We support all datasets derived from WILDSDataset in Wilds Benchmark. You need to modify the main.py file to import the class manually. If the dataset is image dataset and will run FedDG, please preprocess the dataset. You can follow our demo code in script/. After that, you will need to create a fourier version of the dataset class just like we did in src/datasets.py. Don't forget to edit the main.py to import this class as well.

Dataset Bundle

This object is a code configuration. We put dataset related configuration like the domain fields, resolution, data transforms, loss functions, number of classes, etc, here. Please read the code src/dataset_bundle.py for reference.
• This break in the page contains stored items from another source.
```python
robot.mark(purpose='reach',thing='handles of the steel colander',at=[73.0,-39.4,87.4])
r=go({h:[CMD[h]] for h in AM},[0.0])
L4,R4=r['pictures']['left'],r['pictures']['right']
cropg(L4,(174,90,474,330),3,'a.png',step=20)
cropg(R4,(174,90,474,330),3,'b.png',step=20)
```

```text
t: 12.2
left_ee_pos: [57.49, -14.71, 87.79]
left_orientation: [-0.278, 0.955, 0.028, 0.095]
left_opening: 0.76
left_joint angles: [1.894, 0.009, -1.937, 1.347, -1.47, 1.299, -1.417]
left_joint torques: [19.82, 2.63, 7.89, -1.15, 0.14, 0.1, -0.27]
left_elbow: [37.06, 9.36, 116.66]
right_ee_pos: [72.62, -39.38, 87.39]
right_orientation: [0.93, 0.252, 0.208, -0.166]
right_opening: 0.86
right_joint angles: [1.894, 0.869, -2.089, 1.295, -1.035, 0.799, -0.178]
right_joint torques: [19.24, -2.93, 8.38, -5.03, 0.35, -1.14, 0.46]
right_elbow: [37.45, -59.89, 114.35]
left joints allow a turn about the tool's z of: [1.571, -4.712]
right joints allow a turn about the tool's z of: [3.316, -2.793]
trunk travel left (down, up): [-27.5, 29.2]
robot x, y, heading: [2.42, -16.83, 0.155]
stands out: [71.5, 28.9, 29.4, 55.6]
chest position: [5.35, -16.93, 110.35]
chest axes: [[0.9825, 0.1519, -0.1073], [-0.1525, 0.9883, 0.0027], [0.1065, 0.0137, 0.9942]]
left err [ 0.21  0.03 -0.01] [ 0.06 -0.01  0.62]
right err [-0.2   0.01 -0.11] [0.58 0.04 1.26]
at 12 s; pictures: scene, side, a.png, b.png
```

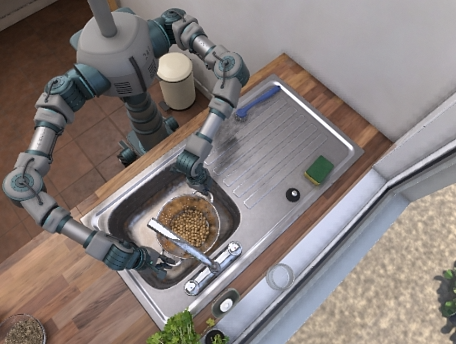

⚠️ Note: the bundle class should be named exactly the same as the dataset class name.

Methods

src/server.py and src/client.py contain the server side and client side method respectively. You could write your own server and client class as long as the interface with main.py is compatible. Or you can derive from our classes.

Server

All our methods in the server side are derived from the FedAvg class. This is a basic class define the behaviour of the client management, model transmition and collection, data aggreagation, client sampling, etc. Please derive from FedAvg and include your method. For instance, if your method has a different aggregation rule than FedAvg, just derive from FedAvg and reimplement aggregate method.

Client

All our methods in the client side are derived from the ERM class. fit method defines the overall training bewteen two communications. process_batch defines the pre-processing of one batch of data sample, and step defines one step of the objective updates.

Most of time, you only need to re-implement the step method. In your method follows different procedure compared to ERM, you may need to reimplement fit method.

⚠️ Note: Don't forget to derive the init method and include your own hyperparameter initialization.